Análise: Knack 2

Knack 2 não foi propriamente o jogo melhor recebido do lançamento da PS4. Na altura do seu lançamento dei-lhe um 7 em 10, podem ler a análise aqui. Hoje talvez lhe desse um pouco menos, mas na altura gostei principalmente da simplicidade. Knack é um jogo que não tenta ser muito mais do que um simples platformer de ação de um estilo muito semelhante a muitos jogos do género que saíram na altura da PS2, sem nunca complicar as suas mecânicas ao longo do género, criando uma experiência de jogo sem grandes curvas de aprendizagem e zonas frustrantes. Isto como é óbvio não foi apreciado pela maioria dos jogadores e quando aliado a uma personagem sem grande carisma tudo se complicou e Knack acabou por ser um flop de vendas, ou pelo menos assim a internet nos fez acreditar.
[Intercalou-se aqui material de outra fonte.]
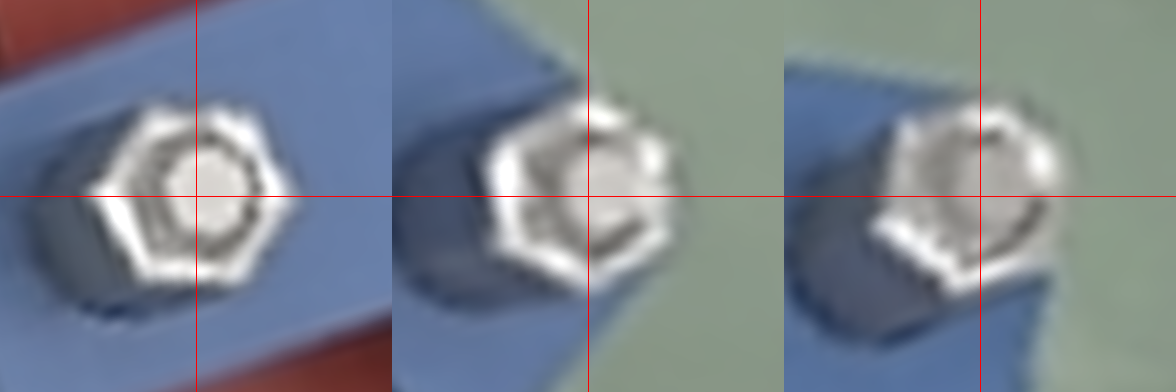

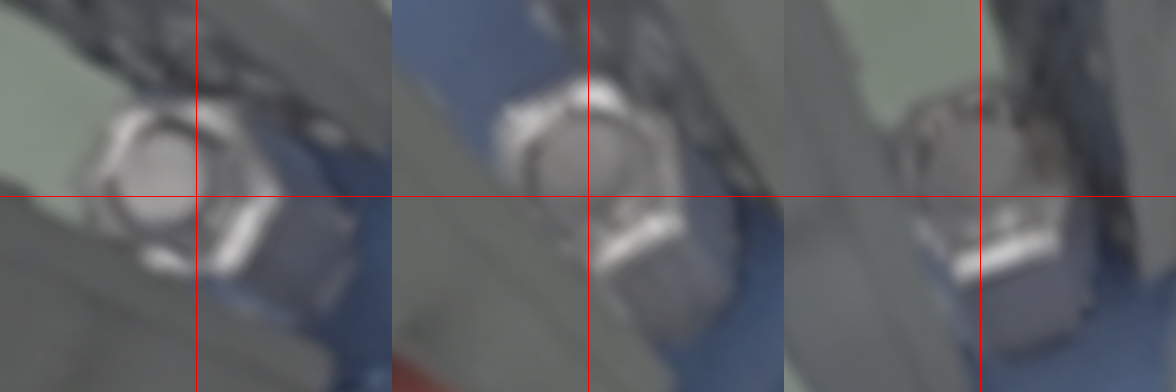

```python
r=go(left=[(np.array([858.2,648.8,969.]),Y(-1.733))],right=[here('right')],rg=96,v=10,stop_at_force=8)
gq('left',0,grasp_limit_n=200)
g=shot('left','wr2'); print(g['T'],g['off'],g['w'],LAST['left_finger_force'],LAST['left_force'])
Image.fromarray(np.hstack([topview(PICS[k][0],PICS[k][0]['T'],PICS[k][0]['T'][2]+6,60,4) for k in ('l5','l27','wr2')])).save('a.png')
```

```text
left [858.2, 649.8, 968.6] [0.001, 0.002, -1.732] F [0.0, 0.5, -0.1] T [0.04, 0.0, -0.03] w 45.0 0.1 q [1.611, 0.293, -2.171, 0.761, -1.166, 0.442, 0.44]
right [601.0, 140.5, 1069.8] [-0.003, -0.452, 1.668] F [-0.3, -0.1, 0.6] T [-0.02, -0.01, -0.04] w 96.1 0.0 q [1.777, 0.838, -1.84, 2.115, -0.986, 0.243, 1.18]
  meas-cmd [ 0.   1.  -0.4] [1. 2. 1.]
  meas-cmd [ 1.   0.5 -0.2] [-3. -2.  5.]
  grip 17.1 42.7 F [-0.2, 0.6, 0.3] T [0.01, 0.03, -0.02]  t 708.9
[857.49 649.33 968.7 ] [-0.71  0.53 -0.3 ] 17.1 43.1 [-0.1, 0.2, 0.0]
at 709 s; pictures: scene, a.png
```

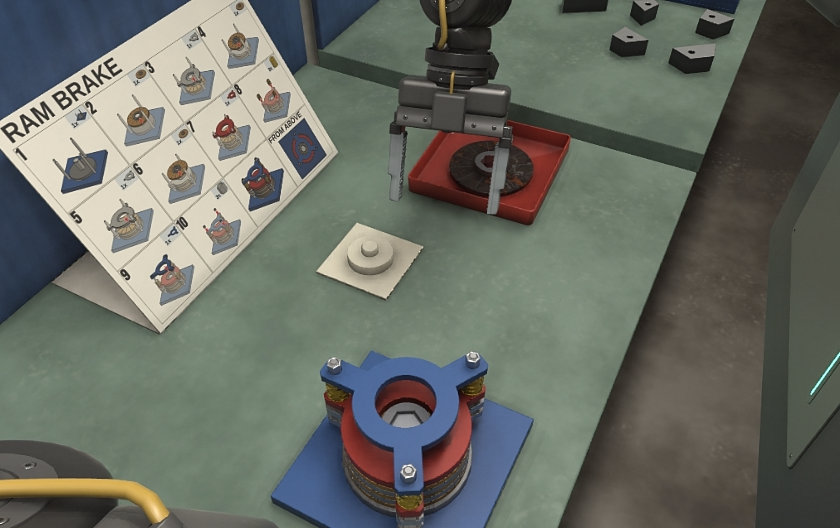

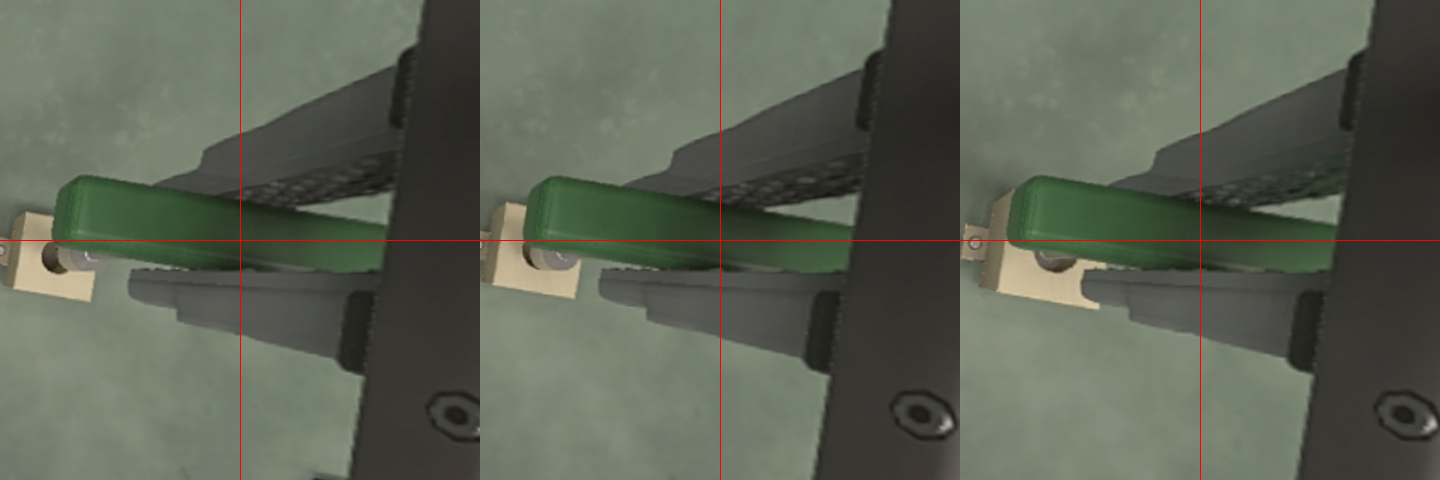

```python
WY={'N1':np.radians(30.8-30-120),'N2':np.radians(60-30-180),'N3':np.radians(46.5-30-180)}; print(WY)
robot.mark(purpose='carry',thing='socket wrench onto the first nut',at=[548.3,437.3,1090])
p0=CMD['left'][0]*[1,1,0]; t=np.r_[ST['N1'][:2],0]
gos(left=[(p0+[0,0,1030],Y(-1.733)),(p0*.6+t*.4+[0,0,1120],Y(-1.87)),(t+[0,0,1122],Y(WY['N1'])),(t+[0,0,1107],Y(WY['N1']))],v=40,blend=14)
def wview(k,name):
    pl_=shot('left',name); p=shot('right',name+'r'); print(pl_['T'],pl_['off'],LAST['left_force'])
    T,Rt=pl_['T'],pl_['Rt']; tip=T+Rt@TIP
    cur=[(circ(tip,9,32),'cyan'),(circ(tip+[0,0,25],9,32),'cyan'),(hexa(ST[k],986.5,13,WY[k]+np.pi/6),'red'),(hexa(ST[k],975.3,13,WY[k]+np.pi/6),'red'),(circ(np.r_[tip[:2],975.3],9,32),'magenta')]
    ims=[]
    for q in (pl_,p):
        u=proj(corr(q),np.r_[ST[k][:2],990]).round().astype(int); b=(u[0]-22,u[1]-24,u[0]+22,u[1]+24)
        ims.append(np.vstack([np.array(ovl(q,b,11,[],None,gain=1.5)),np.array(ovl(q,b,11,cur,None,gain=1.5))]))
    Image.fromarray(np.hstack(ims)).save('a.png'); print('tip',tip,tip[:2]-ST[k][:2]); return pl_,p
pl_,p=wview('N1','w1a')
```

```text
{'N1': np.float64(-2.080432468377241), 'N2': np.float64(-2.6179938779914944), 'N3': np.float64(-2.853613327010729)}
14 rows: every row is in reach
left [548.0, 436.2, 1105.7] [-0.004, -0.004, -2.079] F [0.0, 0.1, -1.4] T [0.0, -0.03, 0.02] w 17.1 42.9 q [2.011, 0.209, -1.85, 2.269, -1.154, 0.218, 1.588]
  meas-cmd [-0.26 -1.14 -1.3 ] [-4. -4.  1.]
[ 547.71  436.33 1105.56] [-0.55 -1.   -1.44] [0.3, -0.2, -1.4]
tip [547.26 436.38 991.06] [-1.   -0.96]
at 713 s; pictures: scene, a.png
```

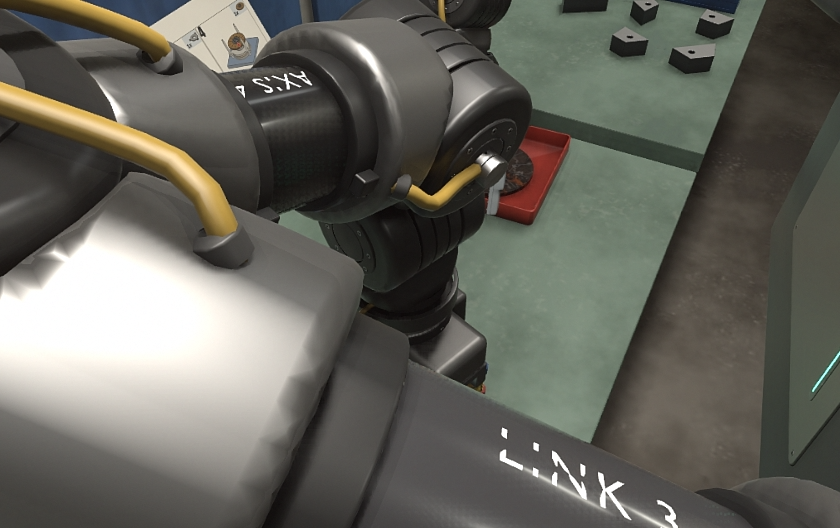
Foi portanto com grande surpresa que vemos Knack regressar e pessoalmente, ainda bem que assim fez. Deixei-me primeiro deixar uma coisa bem explicita. Knack 2 é superior ao seu antecessor em todos os aspectos. A simplicidade que eu gostei no primeiro continua relativamente presente. Há uma árvore de evolução da personagem que acrescenta alguma profundidade à jogabilidade assim como algumas mecânicas novas, mas o jogo faz um papel tão bom de nos relembrar de como tudo funciona que se torna até demasiado babysitting para o jogador. Mas no fundo continua a ser um jogo bastante simples e linear. E não há nada de errado com alguma linearidade, nem tudo tem que ser altamente imersivo e com múltiplas formas de abordagem. Há experiências que devem ser simples e fáceis de entrar e gastar algumas horas.
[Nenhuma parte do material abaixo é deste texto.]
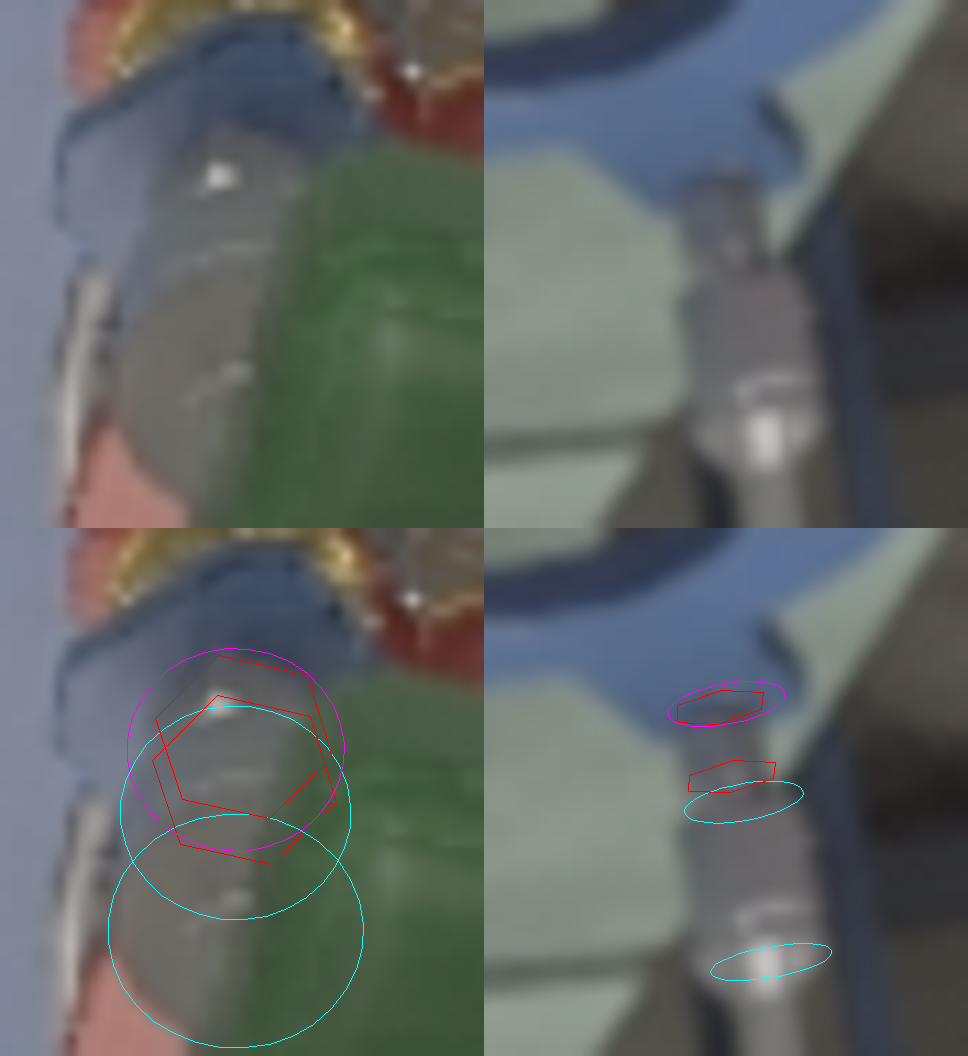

Tudo o resto que se podia criticar no primeiro foi corrigido ou melhorado nesta sequela. Knack continua a não ser uma personagem tão carismática como Jak ou Ratchet mas não deixa de ter a sua piada. Continuo sem perceber bem porquê é que a sua personalidade parece mudar ligeiramente com o seu tamanho. Se bem se lembram Knack pode aumentar de tamanho recolhendo pequenos artefactos espalhados pelo mapa e ao clique de um botão largar tudo e tornar-se bastante pequeno. Em termos de mecânica de jogo não tenho grandes criticas a fazer, simplesmente funciona, mas a sua personalidade devia ser a mesma e não ser adorável quando pequeno e uma ameaça equivalente ao Hulk quando recolhe alguns artefactos. Mas, adiante.
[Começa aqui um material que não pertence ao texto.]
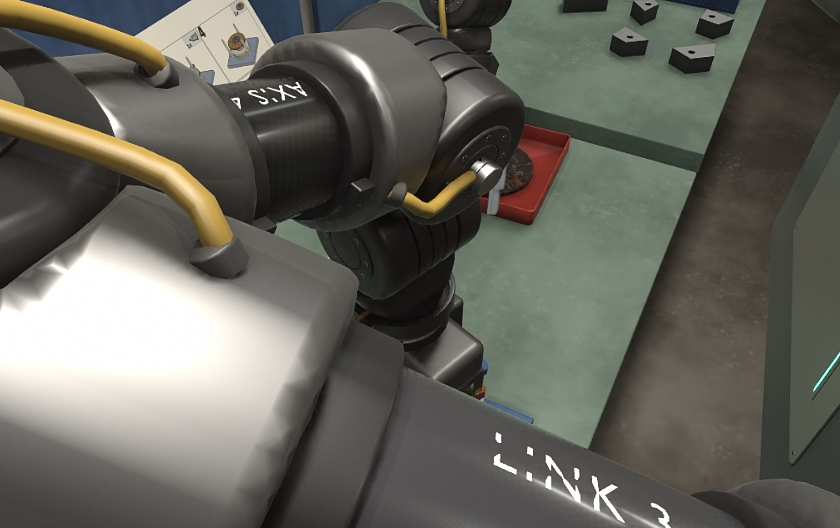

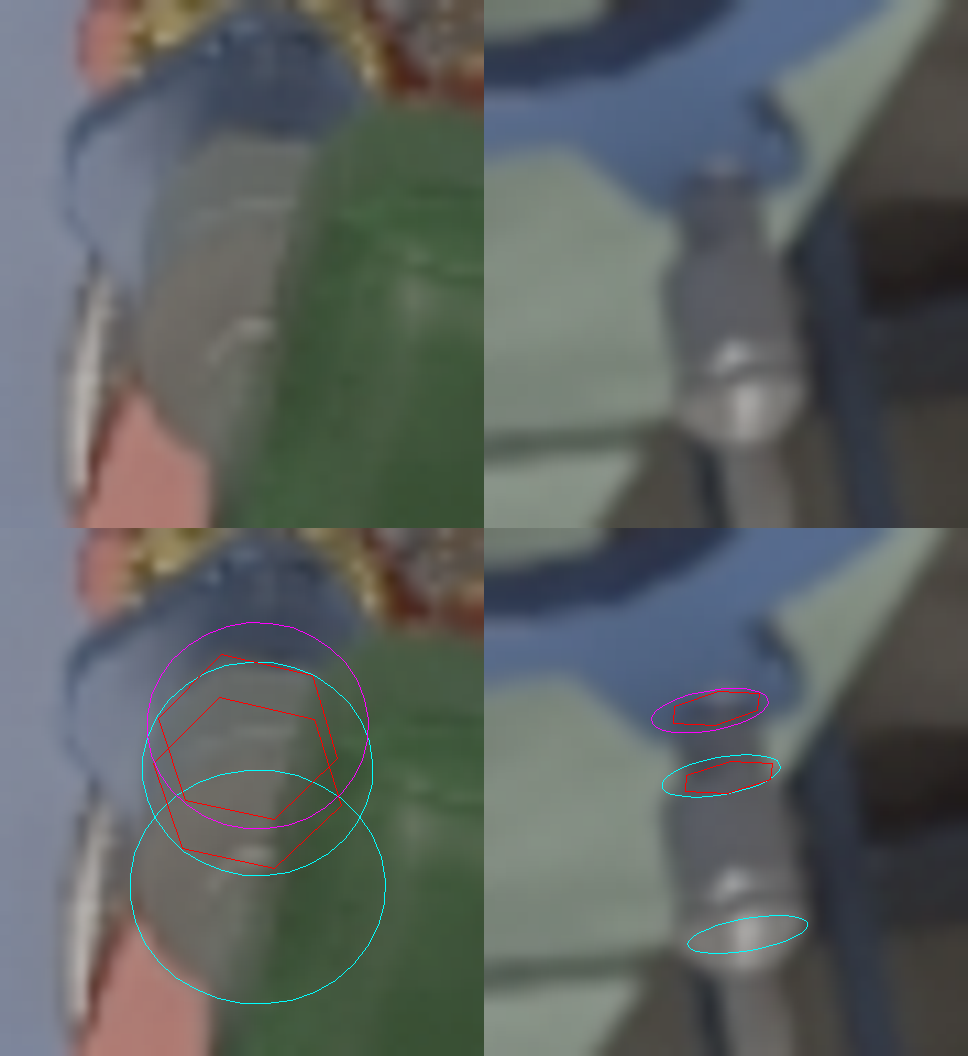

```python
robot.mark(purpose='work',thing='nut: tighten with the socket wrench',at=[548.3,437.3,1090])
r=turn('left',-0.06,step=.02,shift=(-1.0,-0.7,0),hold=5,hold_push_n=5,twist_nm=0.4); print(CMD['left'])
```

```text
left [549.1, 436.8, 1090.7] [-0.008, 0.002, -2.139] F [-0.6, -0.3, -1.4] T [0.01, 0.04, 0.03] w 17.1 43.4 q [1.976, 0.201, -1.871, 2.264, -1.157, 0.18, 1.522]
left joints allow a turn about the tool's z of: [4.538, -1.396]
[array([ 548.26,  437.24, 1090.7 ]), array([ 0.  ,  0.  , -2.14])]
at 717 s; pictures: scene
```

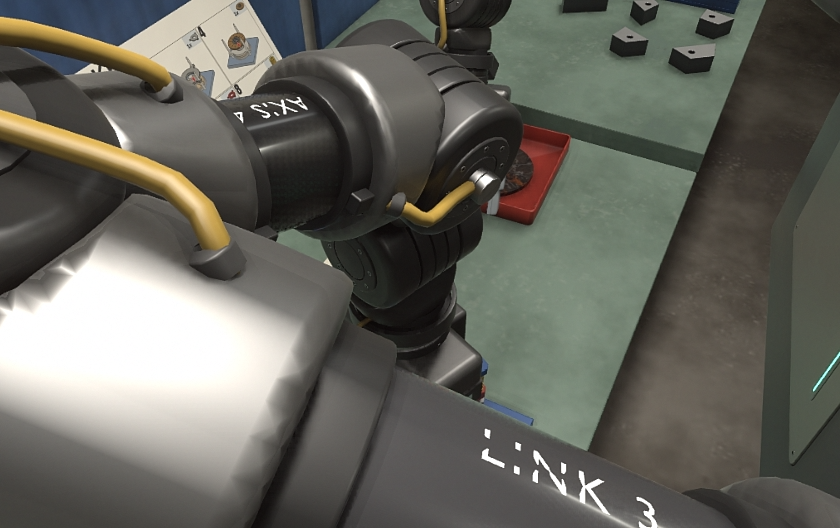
Se existe um problema nesta mecânica é que entra um pouco em conflito com a linearidade do jogo. Gostava de por vezes recolher mais artefactos e sentir-me mais poderoso do que devia ou o oposto, mas o jogo garante e obriga que somos sempre do tamanho exacto para cada situação. É uma critica que eu já tinha no primeiro jogo e que continuo a sentir isso mas em menos quantidade. Os companheiros humanos que fazem parte da história também estão sub aproveitados. O modo coop por exemplo poderia usar um humano e variar a jogabilidade de forma instantânea entre o super poderoso Knack e um humano, mas eu ficaria já satisfeito com um papel mais activo destas personagens, pois na grande maioria dos casos é que estas estão apenas em plano de fundo e parecem quase desaparecer e voltam a aparecer mais à frente no cenário vindos de uma qualquer atalho.

A história é um aspecto que também não teve grande melhoria aparente. Tecnicamente Knack 2 é solido. A jogabilidade é polida e pessoalmente não me lembro de um jogo de plataformas em que o controlo da personagem fosse tão preciso como em Knack 2. O combate também é surpreendentemente bom. Não está obviamente ao nível de um Arkham mas num registo mais simples para um publico mais jovem é realmente bom. Todas as áreas técnicas se destacam, não fosse o responsável máximo do jogo um dos arquitectos da PS4.

Knack 2 é substancialmente melhor que o primeiro jogo. Melhora em quase todos os aspectos, apesar de em alguns as melhorias sejam diminutas. A história continua a ser um ponto fraco e apesar de a linearidade não ser um problema nesta caso, acho que um  pouco de mais atenção ao detalhe tornaria logo o jogo melhor. A jogabilidade é bastante sólida e as sequenciais de platformer são do melhor que a PS4 tem para oferecer. A árvore de evoluções traz alguma profundidade bem vinda ao jogo que até aumenta a probabilidade de eu repetir o jogo. Knack 2 traz ainda consigo um bom modo coop que é uma grande experiência para os pais com filhos ou até para amigos jovens ou irmãos. Mas aquilo que Knack continua a não ter é carisma. Knack é apesar de tudo uma personagem aborrecida e essa era a minha maior critica ao jogo anterior e tenho pena que seja das poucas a não ter qualquer melhoria nesta sequela.